2. Immediately go into settings and turn off "Visible to search engines." Set Permissions > Reader access to "Private to authors."

A dialog box with the option "Private to authors" selected.
The world does not need to see this blog.

3. Import your theme and blog backups from the live blog.

Modify the clone

1. If you want to test out a new theme, apply or import it now. 

2. Check out how your existing content behaves with the changes. Pay attention to widgets, images, post pages, and comments.

View and interact with it at different window widths, if it is a responsive theme. Visit it from your phone.

3. If you don't like the theme, you can try another. If the theme is mostly good, you can modify it.

4. Change things like fonts, colors, and widths via the Customizer. Make other changes by editing the theme xml.

I am not going to advise you about any of that. Despite writing posts about some coding hacks for Blogger (for the most part invented by other people), that is not the main focus of this blog.

I will share this: back up your theme often if you are changing any line of code in it. You can back up the theme xml directly from the Theme page.

Proceeding with caution

At the same time, keep a change log of those modifications with the name of the xml file that includes them.

Change Log

5/12: Images on the Visual page now larger for desktop, still small for mobile.
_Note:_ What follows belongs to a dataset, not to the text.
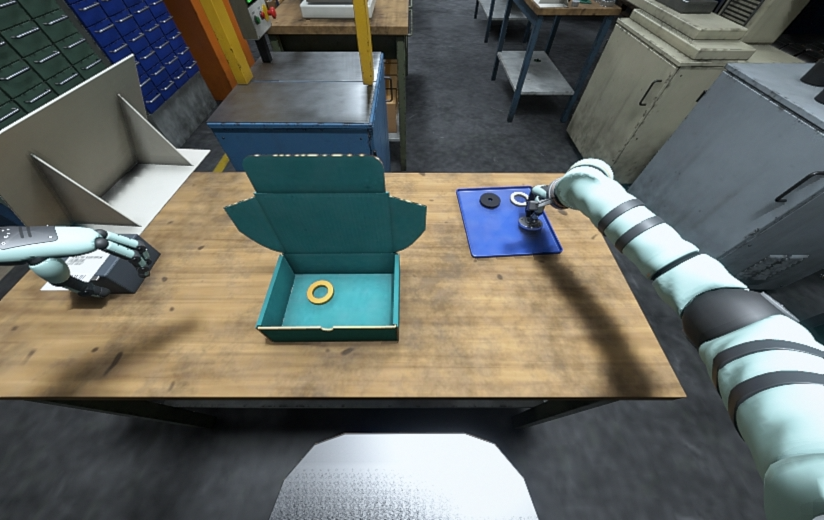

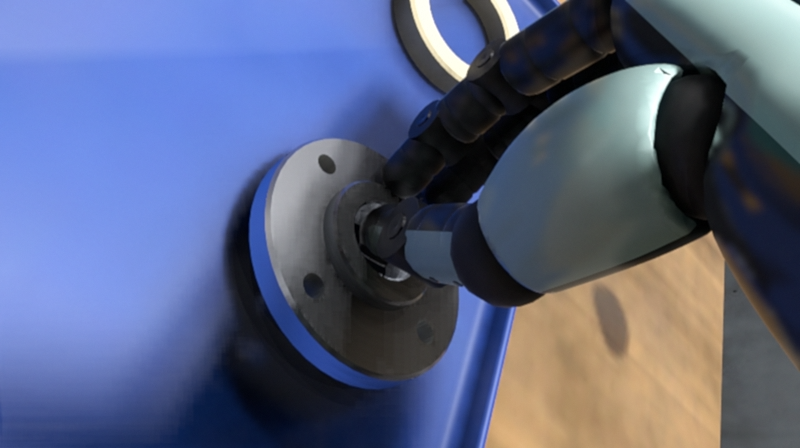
To achieve this, I had to remove some sizing from the html on the page itself, and add some css. Also increase the /s###/ size in some urls.

5/13: Set Lora for body text, Roboto Slab for headings

The idea is this. If you screw something up, you can revert back to the most recent previous version easily, if you have those backups. The change log can help you to pinpoint how far back to go.

This log can be in an external document, or in a post or series of posts on the clone blog.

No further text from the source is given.